Free Speech and Property Rights: Censorship in the Arts

Although many people, artists included, think of free speech as a concept under the heading “person”, the constitution makes no such distinction.  In fact the issue of personhood was not established until 1857 in the Dred Scott case where Chief Justice Roger Taney infamously ruled that black persons could never be citizens of the United States and therefore had no right to constitutional protection.[3] In this decision, personhood helped establish the status of citizen, who had constitutional rights and who didn’t, rights such as free speech.  But the constitution otherwise considers rights in terms of property.    Accordingly, there is no difference between a person as a “real” human being, and a corporation, both have free speech protection.  And this is where we find in the minds of many the mixing of philosophical and legal constructions.  In fact, Property Rights has been the basis of the argument made by some that it was proper for the Smithsonian and MOCA to limit speech. They claim that these museums are not arms of the government, who in fact can punish speech by making it illegal.  Thus the idea of property made it possible to give personhood status to both a human being and an institution without distinction.  Regulation is expressed through property, not through being a person (Dred Scott notwithstanding).  For example, discrimination laws were enacted through the Commerce Clause of the Constitution where we find a limit to free speech.  The government can regulate private agencies in order to keep them from discriminating against blacks, women, etc.  Thus a private agency can be regulated based on interstate commerce, not based on human rights alone.  However, in the minds of artists, their free speech protection should be based on human rights and morality.  Nevertheless, the difference between human rights and property rights remain muddled for many.  And in spite of their commitment to the ideas of human rights, they seek redress through law and property rights.

Speech is linked to property rights law because speech and property are both protected by the Constitution in both the 1st and 5th amendment respectively.  Speech and property fall under “persons” in the constitution probably because of the founding fathers’ experience with the British: they determined that one of our freedoms was the right to own property.  About 150 years later we find that this idea of private property collides with the Universal Declaration of Human Rights (1948) which says that “Everyone has the right to freedom of opinion and expression; this right includes freedom to hold opinions without interference and to seek, receive and impart information and ideas through any media and regardless of frontiers.” [4]

In the American Constitution we find such frontiers (or limits) to speech, among those is property. Is this a case where a capitalist doctrine conflicts with a democratic one?  There is no right to use one’s speech to prevent the speech of others.  The only location that such a conflict can occur is between the right to free speech and the right to own property.   We can see that the issue of free speech is actually determined by the public/private debate in the Constitution where the property wherein the individual acts can or cannot be regulated depending upon whether it’s public or private.

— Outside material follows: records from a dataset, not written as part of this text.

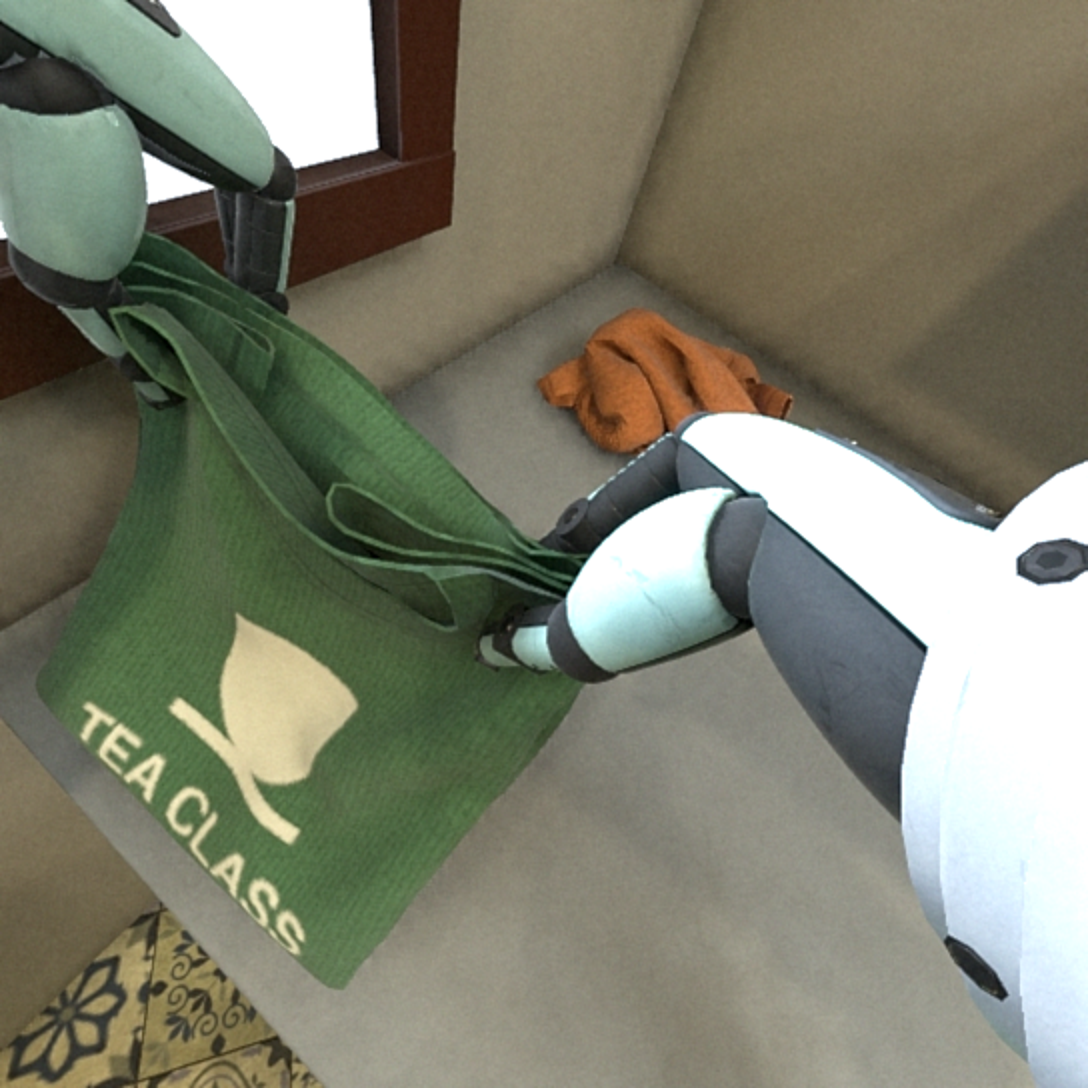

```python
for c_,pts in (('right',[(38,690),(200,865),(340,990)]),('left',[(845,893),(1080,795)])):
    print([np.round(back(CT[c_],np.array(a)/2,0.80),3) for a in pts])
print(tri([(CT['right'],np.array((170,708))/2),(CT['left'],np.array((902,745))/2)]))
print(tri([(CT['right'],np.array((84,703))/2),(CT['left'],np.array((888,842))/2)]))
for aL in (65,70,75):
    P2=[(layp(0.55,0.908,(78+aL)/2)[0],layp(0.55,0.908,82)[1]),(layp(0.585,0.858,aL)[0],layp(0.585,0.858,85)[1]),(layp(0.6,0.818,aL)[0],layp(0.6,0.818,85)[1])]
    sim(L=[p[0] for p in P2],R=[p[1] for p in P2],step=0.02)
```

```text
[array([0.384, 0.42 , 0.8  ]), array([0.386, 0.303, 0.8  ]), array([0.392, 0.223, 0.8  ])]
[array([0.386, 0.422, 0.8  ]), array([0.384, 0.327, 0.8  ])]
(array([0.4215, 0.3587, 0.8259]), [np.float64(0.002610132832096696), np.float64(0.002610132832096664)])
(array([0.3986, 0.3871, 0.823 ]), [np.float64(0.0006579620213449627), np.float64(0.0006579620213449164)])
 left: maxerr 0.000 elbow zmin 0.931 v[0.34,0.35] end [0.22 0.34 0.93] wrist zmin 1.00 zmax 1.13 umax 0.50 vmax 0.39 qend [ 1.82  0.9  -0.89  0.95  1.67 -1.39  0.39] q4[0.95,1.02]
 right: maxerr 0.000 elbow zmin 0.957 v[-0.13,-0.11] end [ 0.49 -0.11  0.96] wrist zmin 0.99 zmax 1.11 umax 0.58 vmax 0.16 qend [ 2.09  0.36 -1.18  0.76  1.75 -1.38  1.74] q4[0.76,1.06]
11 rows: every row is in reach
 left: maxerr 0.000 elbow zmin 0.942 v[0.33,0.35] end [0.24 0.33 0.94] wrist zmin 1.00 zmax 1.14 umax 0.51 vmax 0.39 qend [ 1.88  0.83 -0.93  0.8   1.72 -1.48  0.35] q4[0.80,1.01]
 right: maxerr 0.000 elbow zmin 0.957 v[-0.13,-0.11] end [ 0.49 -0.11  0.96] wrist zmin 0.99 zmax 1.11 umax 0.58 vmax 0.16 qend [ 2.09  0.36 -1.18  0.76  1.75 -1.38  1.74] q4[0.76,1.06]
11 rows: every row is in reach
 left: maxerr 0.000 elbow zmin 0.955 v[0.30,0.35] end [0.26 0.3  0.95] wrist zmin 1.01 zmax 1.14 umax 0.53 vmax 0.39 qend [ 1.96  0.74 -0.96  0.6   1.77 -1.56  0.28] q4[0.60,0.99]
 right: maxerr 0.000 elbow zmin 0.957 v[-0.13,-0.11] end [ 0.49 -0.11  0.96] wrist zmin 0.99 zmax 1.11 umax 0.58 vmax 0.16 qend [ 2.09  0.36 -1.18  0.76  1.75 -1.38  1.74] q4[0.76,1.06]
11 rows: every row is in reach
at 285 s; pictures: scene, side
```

Does a person have an inherent right to free speech?  Actually, the Constitution gives this right to its citizens but finds it necessary to regulate it, not just to protect it.  In general, a person’s right to free speech is not inherent but given in law.  And since governments pass laws, it can protect or regulate speech as a right in situations over which it has jurisdiction. It appears that this regulation and protection can only happen in the public sphere, the government has no jurisdiction over the private sphere and can neither regulate or protect speech there.  But jurisdiction is a matter under some debate, making the public/private distinction messier. (A good example of this is found in lawsuits to protect academic freedom)[5] In most cases, the law tries to determine who the owner of that speech is and whether it is a public or private location (a company, club, institution, organization, etc.). An expression of an individual is not just speech but a matter of ownership; that expression may be the property of the expresser or an institution that, for example, she may work for.  The law tries to determine whether this ownership is public or private in order to determine jurisdiction.  In this way the public/private divide plays a major role in fuzzying the distinction between individual speech and property (the conflation of speech rights and property rights).